Thursday, June 29, 2006

Thursday, June 29: Pilates, test drive

PILATES, TEST DRIVE, UGH
I guess you are supposed to like Pilates, because a lot of people like Pilates and it makes you strong and strengthens your “core,” but so far, it just seems like high grade donkey training to me. The particular person who taught the mat class I went to even calls her work Mind/Body Pilates, but all the “mind” I saw, was keeping up with a bunch of different contortions, all with the same relentless aim: strengthen your ‘abs.”

Abs slabs, what’s the big deal? If you are a dancer and have to kick up your leg high into the air, I can see the need. If you hate yourself unless you are pencil thin and hard bellied, I can see the reason. I hear Tiger Woods uses Pilates. Okay, to keep in shape for millions a year, fine, and still, I felt like I do when I go to a yoga class where the teacher whips everyone into shape with the attitude: hard effort makes hard bodies and hard bodies are good bodies. I felt demeaned, as if the meat of me was all that mattered, as if I was being trained like a horse or a dog. Ugh. ( By the way, Marlie, though she can do extremely advanced yoga poses, is one of the few teachers in town who doesn’t turn her teaching into a sado-masochistic tool, while not letting her class be a too easy to learn anything class, another temptation.)

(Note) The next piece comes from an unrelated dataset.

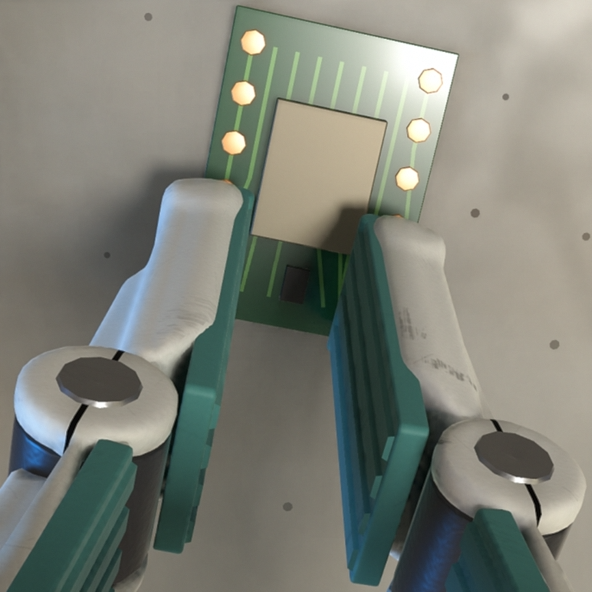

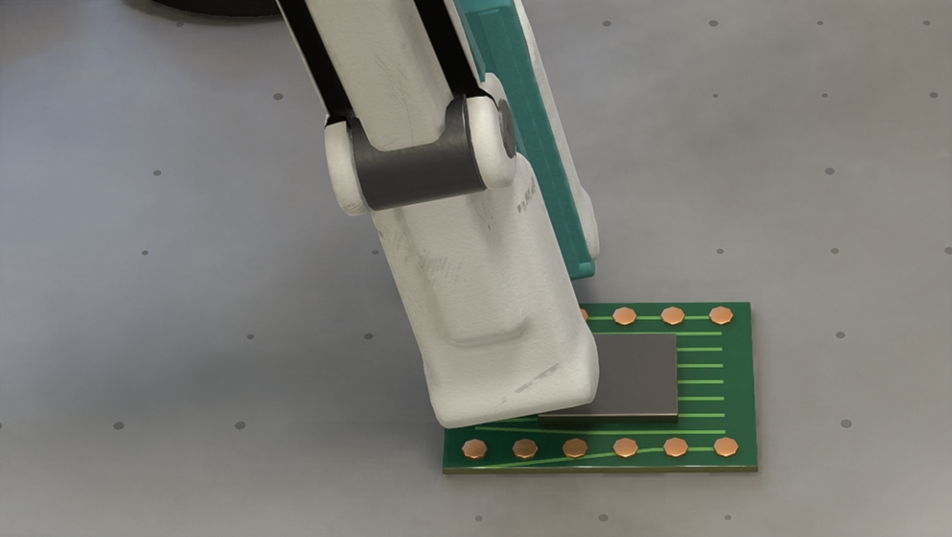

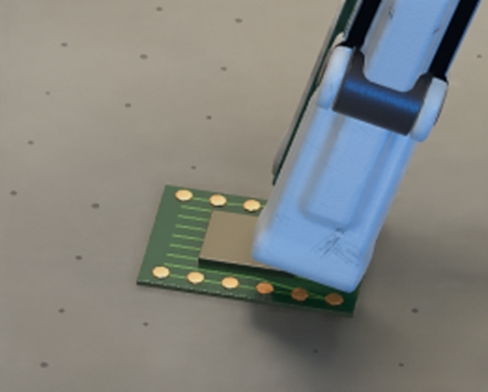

Hard bodies make sense if come by honestly, carrying water up a hill, or hand weeding a garden (though here: leave more weeds than you pull, they are good for the soil, usually good for to eat, and good for the oxygen, and they help keep the ecology balanced), or walking across town, or backpacking in the mountains. But to push yourself to pain for an hour and call the burning “good” and the pain “good” because it will toughen you up, ugh.

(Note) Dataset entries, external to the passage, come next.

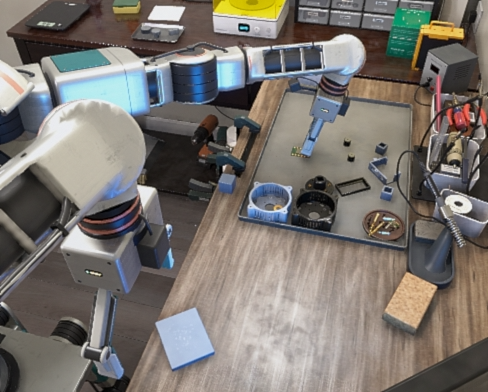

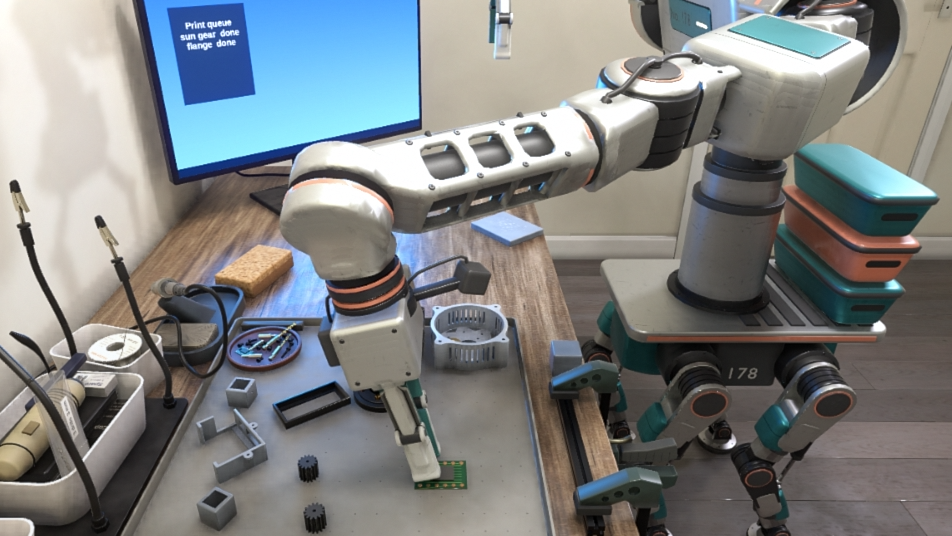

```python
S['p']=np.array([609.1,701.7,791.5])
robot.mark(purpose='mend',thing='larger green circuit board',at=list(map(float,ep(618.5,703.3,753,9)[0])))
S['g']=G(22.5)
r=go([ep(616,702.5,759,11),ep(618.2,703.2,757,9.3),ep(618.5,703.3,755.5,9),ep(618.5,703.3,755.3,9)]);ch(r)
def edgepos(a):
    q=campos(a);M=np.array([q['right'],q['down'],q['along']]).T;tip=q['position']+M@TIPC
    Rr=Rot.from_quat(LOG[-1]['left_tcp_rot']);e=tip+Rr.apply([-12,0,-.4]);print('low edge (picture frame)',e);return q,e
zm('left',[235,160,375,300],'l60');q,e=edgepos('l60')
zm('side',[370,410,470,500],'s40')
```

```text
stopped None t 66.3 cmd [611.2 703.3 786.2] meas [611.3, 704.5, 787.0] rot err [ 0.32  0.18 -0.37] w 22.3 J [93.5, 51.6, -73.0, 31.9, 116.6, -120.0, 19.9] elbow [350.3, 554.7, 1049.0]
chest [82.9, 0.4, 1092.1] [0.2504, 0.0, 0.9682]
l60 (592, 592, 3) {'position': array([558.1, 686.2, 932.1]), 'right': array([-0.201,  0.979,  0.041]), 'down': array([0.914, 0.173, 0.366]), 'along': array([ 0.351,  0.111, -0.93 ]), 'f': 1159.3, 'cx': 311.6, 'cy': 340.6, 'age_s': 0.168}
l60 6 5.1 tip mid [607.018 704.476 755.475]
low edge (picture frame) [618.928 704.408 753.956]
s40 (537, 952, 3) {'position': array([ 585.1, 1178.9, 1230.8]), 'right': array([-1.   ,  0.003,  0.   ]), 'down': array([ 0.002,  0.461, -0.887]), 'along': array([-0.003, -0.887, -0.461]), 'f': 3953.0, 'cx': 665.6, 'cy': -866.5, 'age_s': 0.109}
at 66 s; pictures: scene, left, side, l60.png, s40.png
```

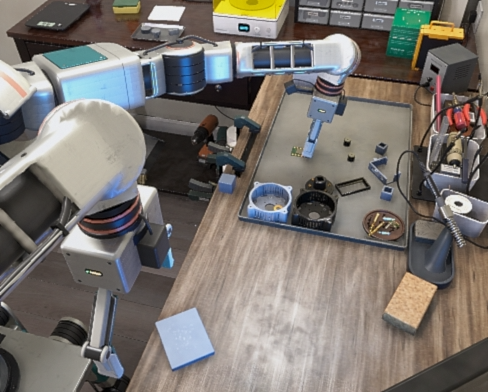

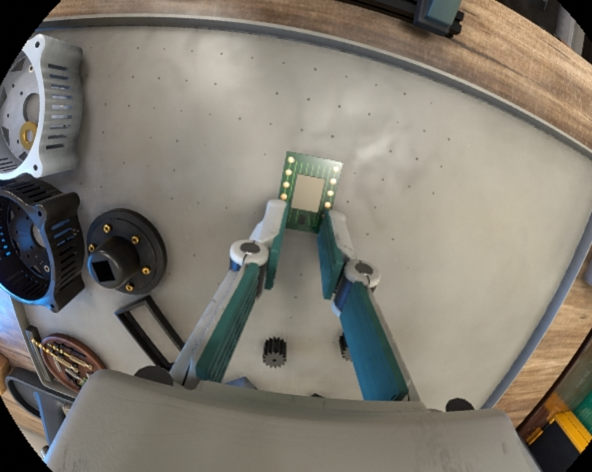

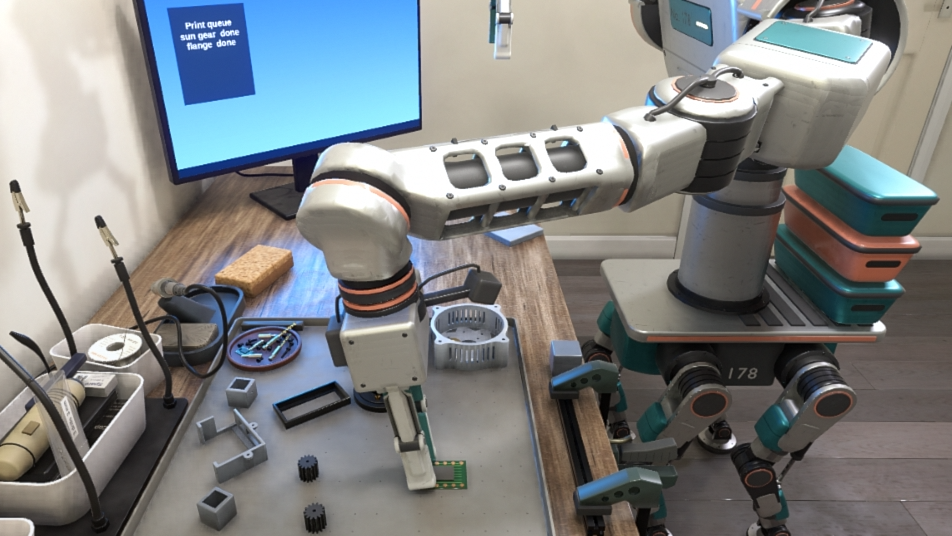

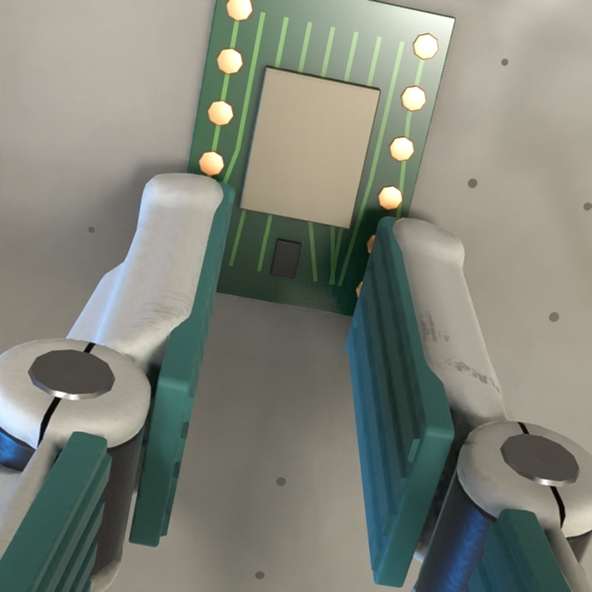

Feldenkrais could use some classes that focus on strength. But even without that, the ideas of going slowly, of learning, of variation and experimentation, or discovering from within, could all be applied by anyone who wanted to get stronger in a kind and intelligent way.

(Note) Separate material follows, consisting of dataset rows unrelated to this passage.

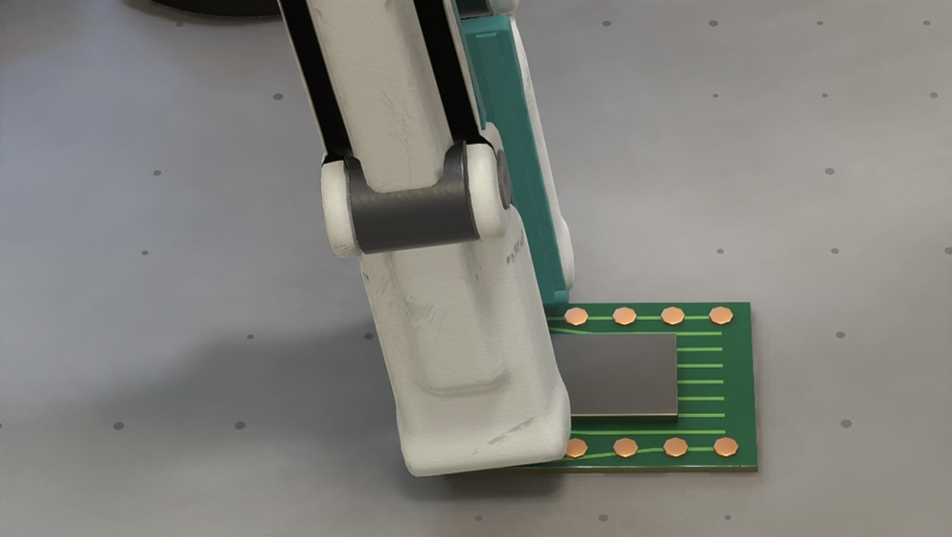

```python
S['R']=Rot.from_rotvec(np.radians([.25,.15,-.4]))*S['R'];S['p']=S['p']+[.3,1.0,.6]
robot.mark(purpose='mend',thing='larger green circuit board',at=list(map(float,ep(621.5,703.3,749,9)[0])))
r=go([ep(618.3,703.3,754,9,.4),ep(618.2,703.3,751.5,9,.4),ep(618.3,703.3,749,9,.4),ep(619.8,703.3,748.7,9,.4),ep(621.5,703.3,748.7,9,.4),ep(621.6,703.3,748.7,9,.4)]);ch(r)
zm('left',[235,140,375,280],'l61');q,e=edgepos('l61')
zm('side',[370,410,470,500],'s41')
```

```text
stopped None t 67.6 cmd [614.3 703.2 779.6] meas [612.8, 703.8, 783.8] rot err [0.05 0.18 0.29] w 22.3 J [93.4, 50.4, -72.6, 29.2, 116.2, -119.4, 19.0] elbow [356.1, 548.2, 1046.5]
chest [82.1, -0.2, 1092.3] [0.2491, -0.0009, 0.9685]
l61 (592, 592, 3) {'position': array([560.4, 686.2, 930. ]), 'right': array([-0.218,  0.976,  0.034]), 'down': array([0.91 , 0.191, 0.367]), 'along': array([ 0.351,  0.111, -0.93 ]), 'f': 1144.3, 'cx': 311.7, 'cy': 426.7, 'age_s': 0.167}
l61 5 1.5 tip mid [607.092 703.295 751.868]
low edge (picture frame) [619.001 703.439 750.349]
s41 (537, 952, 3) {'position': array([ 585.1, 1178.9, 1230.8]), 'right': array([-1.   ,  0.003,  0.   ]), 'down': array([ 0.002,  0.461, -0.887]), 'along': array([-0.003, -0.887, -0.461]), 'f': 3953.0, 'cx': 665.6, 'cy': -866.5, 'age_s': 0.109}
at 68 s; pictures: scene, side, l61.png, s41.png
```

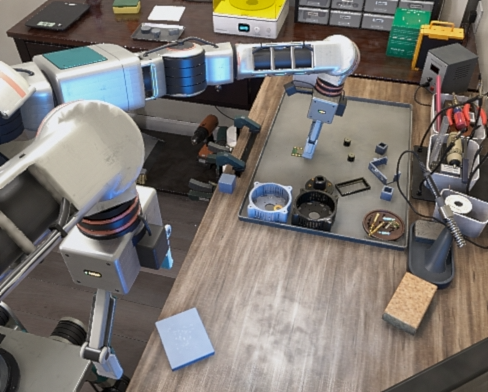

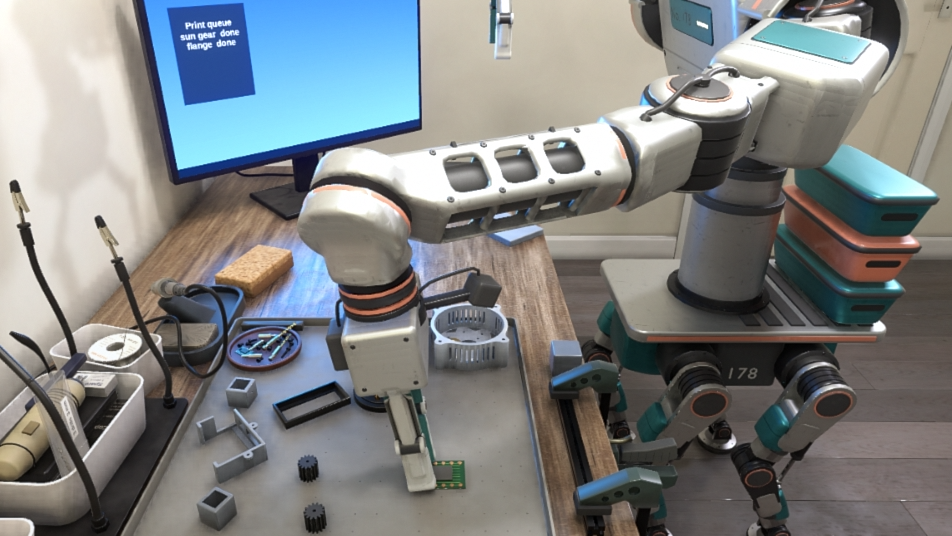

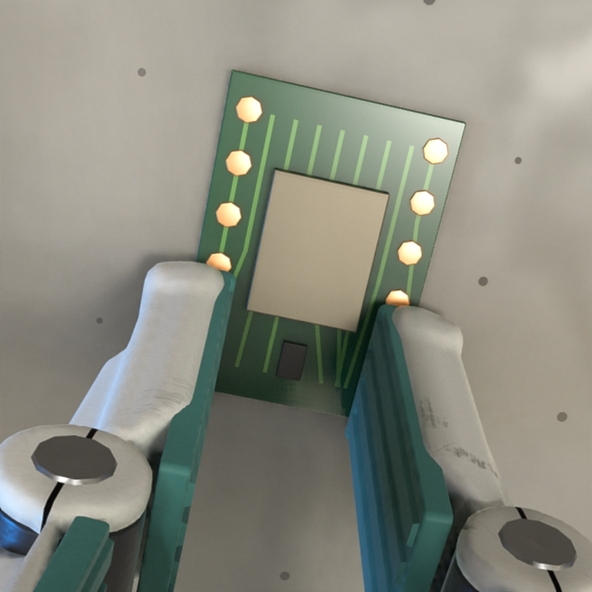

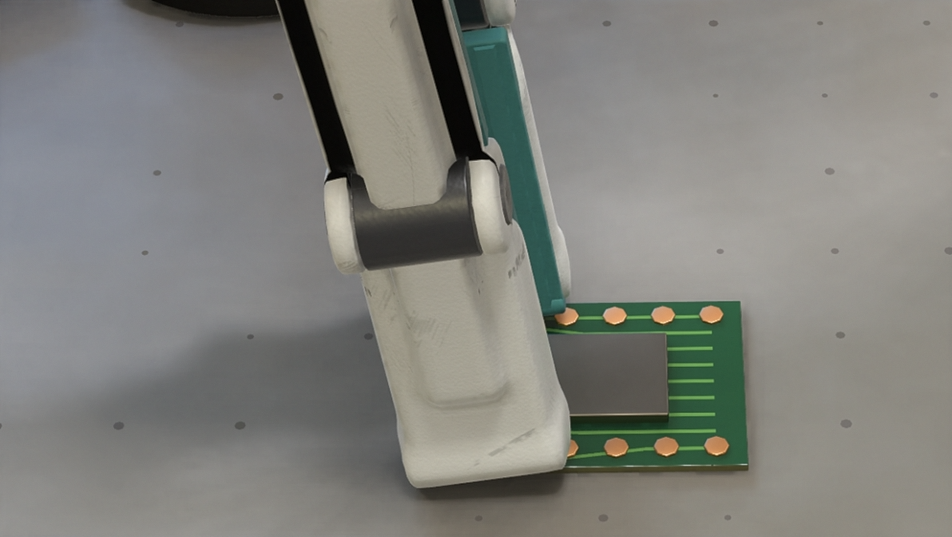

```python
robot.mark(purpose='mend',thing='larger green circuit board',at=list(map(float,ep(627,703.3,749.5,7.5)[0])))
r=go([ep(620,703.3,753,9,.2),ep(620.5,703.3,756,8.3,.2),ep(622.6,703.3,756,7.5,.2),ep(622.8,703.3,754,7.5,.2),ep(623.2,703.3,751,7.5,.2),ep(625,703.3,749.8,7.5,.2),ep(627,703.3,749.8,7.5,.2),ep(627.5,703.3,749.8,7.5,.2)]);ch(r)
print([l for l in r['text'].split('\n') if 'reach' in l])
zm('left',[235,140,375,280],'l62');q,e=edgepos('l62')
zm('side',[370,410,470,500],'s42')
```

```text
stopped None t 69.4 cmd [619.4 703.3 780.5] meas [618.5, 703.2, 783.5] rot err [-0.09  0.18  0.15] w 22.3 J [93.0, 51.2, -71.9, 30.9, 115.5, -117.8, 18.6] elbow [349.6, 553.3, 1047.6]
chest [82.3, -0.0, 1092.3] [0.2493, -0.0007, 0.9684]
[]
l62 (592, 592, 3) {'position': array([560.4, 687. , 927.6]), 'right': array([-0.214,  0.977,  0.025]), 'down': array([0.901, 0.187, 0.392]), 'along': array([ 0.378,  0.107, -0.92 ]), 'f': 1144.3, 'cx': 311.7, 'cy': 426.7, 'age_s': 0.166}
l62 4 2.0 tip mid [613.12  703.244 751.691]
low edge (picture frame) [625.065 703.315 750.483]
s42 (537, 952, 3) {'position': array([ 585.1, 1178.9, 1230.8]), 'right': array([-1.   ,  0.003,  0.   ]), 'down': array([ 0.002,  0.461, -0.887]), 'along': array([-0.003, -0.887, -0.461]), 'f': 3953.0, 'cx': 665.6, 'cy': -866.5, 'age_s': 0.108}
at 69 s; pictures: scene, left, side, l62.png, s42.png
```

Hopefully, Marlie and I will develop a blend of yoga and Feldenkrais for such a purpose. Or Pilates could be taught with far more attention to paying attention to all of the Self, and to rests for the brain to integrate what is being learned, and lots slower, so something can be learned. Cranking through anything, and you might get strong, but you sure aren’t going to get smarter, and I like my body/mind work to really include the mind, so I end up both more intelligent and more connected to myself all at once.

Oh, well. I’ll go a couple of more times and then ask if the teacher wants to learn how to teach this in a kinder more intelligent way. She probably won’t, but it’s worth a try.